The primary reason for doing workforce planning is economics. If done well, workforce planning will increase productivity, cut labor costs, and dramatically cut time-to-market because you’ll have the right number of people, with the right skills, in the right places, at the right time. A comprehensive Workforce Plan will address the following business needs:

Forecasting and assessment: Estimates of the internal & external supply and demand; labor costs; company growth rates; and company revenue.
Succession planning: Designating the progression plan for key positions.
Leadership development: Designating high-potential employees; coaching; mentoring; rotating people into different projects.

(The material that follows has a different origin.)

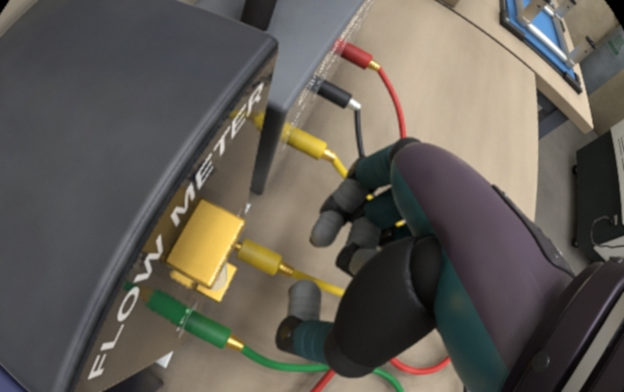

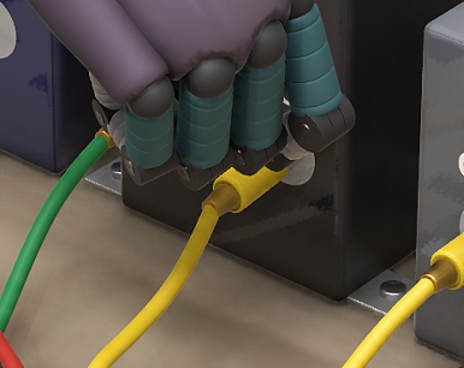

Recruiting: Estimating needs for head count, positions, location, timing, and more.
Retention: Forecasting turnover rates; identifying who is at risk and how to keep them.
Redeployment: Deciding who is eligible for redeployment, and from where to where.
Contingent workforce: Designating the percentage of employees who will be contingent, and in what positions.
Potential retirements: Figuring out who's eligible, when eligible, replacement, alternative work arrangements available that could prevent a retirement problem.
Performance management: Instituting "forced ranking" or identifying who should be "managed out."
Career path: Career counseling for employees to help them move up.
Backfills: Designating key-position backups.
Internal placement: Developing job-posting systems for internal employees to get a leg up on new openings.
Environmental forecast: Forecasts of industry and environmental trends, as well as a competitor assessment.
Identifying job competencies: Doing a skills and competencies inventory.
Metrics: Identifying metrics to determine the effectiveness of workforce planning.
Set corporate goals focused on the company’s vision, mission and core values.
Keeping the vision and core values in mind, cascade the goals into operating objectives and individual performance targets that include key performance metrics.
Monitor and measure manager and employee performance through qualitative and quantitative metrics.
Human Capital Reporting Systems

Many companies now develop annual Human Capital Reports. The report formats vary greatly but usually there are sections focused on employee engagement, retirement trends, attrition trends, growth trends, skill gaps, risk factors, employee costs, business changes, key performance indicators, human capital goals, and profit per employee.